Sous la pression – de manifestations, mais également de menaces de mort –, la municipalité de Callac (Côtes-d'Armor) a finalement renoncé à un ambitieux mais contesté projet d'accueil de réfugiés censé donner un nouveau souffle à cette commune rurale du centre-Bretagne.
Dans l'équipe municipale, «c'était tendu à un niveau inimaginable, c'était au bord de la rupture», a expliqué ce 11 janvier à l'AFP le maire (DVG) Jean-Yves Rolland. «Personnellement, j'étais pour le projet mais ce n'était plus tenable, le conseil municipal allait tomber [...] J'assume la décision d'arrêter [...] A un moment, il faut trancher», a-t-il estimé. «C'est dommage qu'on en arrive là [...] C'était un projet humain d'une très grande valeur, sans doute très important pour Callac dans l'avenir», a poursuivi l'édile.
Le maire avait l'intention d'en informer ses administrés dans le prochain bulletin municipal mais l'information «a fuité», a-t-il déploré. «L'équipe municipale, écrivait l'élu dans le bulletin à paraître, décide de mettre fin à sa collaboration avec le Fonds de dotation Merci !», un fonds privé avec lequel une convention avait été signée en avril dernier en vue de mener ce projet d'accueil dénommé «Horizon».
Le maire y qualifiait l'année écoulée de «difficile» pour plusieurs raisons, notamment «à cause du projet Horizon [...] qui a tant défrayé l'actualité à Callac depuis plusieurs mois». «Malgré cela, Callac est, et restera, une terre d'accueil pour toutes nouvelles populations, réfugiées ou pas», promet Jean-Yves Rolland.
Depuis l'annonce du projet Horizon au printemps dernier, des élus ont été soumis à de multiples pressions, y compris des menaces de mort ou des atteintes à leur vie privée.
Deux manifestations, s'appuyant sur un petit groupe d'opposants locaux mais portées notamment le parti Reconquête! d'Eric Zemmour, s'étaient déroulées dans la commune de 2 200 habitants. Elles avaient suscité à chaque fois des contre-manifestations de soutien au projet et de dénonciation de l'«extrême droite».
Les forces de l'ordre étaient intervenues pour tenir les deux camps à distance. «La population est plutôt âgée. Même s'ils n'étaient pas forcément contre le projet, des habitants ont pris peur» face à ces événements, analyse le maire. «C'est un échec, quelle que soit la décision qu'on allait prendre», ajoute-t-il.
Eric Zemmour dit «bravo» à ses militants
Située à mi-chemin entre Guingamp et Carhaix, la commune de Callac, en partenariat avec le Fonds de dotation, devait accueillir sur plusieurs années quelques dizaines de personnes reconnues comme réfugiées par l'Etat et bénéficiant d'une autorisation de séjour de longue durée sur le territoire français.
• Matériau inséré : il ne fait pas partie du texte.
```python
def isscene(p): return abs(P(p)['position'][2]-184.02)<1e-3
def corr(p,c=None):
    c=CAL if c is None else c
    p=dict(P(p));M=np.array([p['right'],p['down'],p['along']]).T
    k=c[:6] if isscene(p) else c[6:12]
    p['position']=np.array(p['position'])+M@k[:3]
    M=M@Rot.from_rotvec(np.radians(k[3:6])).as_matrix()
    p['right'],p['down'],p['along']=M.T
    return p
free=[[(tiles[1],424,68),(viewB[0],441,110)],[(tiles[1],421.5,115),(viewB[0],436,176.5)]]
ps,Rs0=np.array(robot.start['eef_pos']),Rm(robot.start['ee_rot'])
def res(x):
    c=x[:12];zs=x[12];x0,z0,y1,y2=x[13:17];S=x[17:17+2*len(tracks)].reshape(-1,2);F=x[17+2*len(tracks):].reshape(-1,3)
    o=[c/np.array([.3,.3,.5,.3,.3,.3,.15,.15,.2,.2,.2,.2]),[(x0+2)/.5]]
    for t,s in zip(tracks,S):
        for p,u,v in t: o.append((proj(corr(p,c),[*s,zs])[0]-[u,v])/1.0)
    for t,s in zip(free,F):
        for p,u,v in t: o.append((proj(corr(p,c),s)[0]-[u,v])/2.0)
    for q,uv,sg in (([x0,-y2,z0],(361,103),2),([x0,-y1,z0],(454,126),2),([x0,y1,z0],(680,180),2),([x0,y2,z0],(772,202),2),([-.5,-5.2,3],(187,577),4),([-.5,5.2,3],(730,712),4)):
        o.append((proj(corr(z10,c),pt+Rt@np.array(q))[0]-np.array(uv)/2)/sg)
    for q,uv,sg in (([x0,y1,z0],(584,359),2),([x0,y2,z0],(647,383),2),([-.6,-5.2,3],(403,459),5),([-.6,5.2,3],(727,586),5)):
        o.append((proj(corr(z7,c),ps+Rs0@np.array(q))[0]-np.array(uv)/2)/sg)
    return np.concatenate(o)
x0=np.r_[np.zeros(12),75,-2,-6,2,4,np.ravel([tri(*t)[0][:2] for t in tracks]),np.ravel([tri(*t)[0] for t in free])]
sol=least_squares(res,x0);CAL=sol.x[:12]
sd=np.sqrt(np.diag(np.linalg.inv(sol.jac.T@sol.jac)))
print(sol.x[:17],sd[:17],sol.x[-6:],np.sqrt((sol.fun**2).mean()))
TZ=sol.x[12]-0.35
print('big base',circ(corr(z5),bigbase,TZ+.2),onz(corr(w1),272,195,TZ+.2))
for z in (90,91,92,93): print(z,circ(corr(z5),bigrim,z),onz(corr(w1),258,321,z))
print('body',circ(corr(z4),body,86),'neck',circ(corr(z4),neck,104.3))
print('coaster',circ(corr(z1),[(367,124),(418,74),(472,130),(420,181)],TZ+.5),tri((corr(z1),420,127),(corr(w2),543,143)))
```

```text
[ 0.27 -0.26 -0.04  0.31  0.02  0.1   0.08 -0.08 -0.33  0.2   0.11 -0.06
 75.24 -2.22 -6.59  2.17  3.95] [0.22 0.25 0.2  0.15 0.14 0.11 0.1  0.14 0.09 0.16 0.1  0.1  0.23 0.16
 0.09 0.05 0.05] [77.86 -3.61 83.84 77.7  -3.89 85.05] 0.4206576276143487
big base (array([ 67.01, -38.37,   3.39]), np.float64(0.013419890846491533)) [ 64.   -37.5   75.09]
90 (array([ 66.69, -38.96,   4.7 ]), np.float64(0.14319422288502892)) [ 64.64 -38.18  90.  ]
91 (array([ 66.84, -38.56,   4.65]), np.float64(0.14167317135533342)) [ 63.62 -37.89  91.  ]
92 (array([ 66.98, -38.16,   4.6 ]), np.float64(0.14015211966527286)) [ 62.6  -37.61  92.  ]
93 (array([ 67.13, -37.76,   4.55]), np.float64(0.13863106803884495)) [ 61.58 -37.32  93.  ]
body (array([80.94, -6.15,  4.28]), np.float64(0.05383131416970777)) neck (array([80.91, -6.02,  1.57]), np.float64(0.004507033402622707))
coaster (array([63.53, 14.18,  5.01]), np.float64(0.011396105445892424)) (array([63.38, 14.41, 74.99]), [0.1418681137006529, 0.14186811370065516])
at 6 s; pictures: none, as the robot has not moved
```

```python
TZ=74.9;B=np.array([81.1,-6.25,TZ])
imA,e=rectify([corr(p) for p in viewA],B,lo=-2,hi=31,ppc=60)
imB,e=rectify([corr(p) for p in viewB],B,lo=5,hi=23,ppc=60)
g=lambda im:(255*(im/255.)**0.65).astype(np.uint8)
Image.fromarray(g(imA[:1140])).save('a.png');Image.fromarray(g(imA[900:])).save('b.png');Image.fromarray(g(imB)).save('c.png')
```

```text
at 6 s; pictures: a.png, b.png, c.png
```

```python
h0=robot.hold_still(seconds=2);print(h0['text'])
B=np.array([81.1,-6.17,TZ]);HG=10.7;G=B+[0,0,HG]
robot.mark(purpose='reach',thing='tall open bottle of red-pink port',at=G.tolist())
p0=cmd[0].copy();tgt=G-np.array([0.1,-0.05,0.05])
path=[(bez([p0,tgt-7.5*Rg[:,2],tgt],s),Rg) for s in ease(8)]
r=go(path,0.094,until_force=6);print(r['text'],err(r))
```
Grâce à divers équipements prévus, «Horizon» devait bénéficier autant aux habitants qu'aux étrangers accueillis pour qui plusieurs dizaines d'emplois à pourvoir avaient été recensés.
Dans un communiqué, le Fonds de dotation (FDM) «regrette» la décision des élus et «dénonce la campagne de désinformation de groupes et de médias d'extrême droite visant à diviser la population et à déstabiliser le Conseil municipal». Evoquant une «campagne nauséabonde aux relents racistes et antisémites», le Fonds «exprime son soutien à tous les élus de Callac». «Les menaces et les intimidations de l'extrême droite n'arrêteront pas le FDM dans sa détermination à favoriser une société française accueillante et solidaire», affirme le mécène, qui exprime aussi sa volonté de «poursuivre son action en faveur de l'inclusion durable de personnes réfugiées en France, dans une logique de relance économique et sociale de territoires ruraux».
Dans un tweet, Eric Zemmour s'est félicité de l'abandon du projet : «Je veux dire bravo à mes militants qui ont bataillé depuis le premier jour aux côtés de tous les patriotes pour empêcher ce funeste projet de répartition des migrants à Callac.»
Le projet visait à redynamiser ce bourg rural, qui a une longue tradition d'accueil de réfugiés depuis la guerre d'Espagne et a perdu plus de 1 000 habitants depuis les années 60.